Speaker
Description
See the full abstract here http://ocs.ciemat.es/EPS2019ABS/pdf/I5.202.pdf
Modern laser technology and the realization of high-intensity, short-pulse laser systems using Chirped-Pulse Amplification has led to the development of novel laser-based acceleration schemes. For high-intensity, picosecond duration pulses, where the pulse duration exceeds the plasma period, the laser pulse will expel nearly all of the electrons within the focal volume, creating an ion channel. Electrons that become trapped in the ion channel will gain energy directly from the laser field through the v X B force through a process known as Direct Laser Acceleration (DLA). Here, we present experimental measurements of electrons accelerated by the Omega Extended Performance (EP) laser system, through the interaction of a with 1 ps laser pulse with an underdense CH plasma plume.

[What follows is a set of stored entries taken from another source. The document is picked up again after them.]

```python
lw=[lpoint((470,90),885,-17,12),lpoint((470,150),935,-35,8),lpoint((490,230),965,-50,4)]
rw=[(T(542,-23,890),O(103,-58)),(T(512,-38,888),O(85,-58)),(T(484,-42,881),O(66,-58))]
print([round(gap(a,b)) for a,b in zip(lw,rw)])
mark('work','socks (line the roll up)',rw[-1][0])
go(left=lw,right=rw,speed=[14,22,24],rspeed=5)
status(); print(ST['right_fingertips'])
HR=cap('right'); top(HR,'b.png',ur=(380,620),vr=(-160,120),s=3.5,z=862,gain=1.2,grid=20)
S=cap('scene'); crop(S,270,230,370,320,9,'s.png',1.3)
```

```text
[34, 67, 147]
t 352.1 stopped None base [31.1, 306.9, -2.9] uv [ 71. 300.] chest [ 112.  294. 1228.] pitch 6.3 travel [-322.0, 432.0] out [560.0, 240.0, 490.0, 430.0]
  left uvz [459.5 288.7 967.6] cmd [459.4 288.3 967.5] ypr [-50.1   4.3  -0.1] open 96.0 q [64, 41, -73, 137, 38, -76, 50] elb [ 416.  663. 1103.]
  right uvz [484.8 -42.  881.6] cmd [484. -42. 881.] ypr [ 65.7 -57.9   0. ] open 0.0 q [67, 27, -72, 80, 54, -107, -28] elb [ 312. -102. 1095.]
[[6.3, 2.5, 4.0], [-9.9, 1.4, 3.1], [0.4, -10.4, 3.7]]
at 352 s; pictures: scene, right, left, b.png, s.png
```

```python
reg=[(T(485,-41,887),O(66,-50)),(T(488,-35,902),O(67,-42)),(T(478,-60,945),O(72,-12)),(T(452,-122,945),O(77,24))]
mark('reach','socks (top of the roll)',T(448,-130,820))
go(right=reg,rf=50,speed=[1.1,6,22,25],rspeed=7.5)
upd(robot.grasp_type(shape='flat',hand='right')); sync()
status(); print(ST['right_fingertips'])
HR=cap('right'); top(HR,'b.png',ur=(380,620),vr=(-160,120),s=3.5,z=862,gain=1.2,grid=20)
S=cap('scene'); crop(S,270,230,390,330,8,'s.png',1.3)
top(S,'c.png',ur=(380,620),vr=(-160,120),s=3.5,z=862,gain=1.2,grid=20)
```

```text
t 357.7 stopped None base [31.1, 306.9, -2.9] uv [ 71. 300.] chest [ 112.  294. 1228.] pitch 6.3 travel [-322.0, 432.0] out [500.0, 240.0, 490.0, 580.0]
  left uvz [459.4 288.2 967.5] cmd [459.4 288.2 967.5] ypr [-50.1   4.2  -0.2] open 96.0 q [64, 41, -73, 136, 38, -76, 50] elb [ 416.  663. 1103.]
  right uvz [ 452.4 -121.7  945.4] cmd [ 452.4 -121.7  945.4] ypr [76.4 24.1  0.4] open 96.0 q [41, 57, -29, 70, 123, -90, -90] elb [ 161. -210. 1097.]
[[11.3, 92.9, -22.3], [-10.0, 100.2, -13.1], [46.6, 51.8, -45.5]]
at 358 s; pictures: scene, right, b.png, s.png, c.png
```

These results demonstrate the existence of an optimal plasma density for electron acceleration by DLA, producing electron beams with energies up to a record 0.6 GeV and 10s of nC charge. Two-dimensional PIC simulations conducted using the EPOCH code, with conditions designed to match Omega EP, confirm DLA as the dominant acceleration mechanism. Particle tracking enables further investigation into the dynamic role of quasi-static channel fields on electron energy enhancement, beam pointing and divergence, elucidating the mechanisms and action of DLA at different plasma densities and pulse durations. Electron beams generated by this scheme could be used to obtain brilliant, spatially coherent X-rays with the capability to be accurately synchronized to short pulse laser-initiated events and for experimental verification of the two-photon Breit-Wheeler process.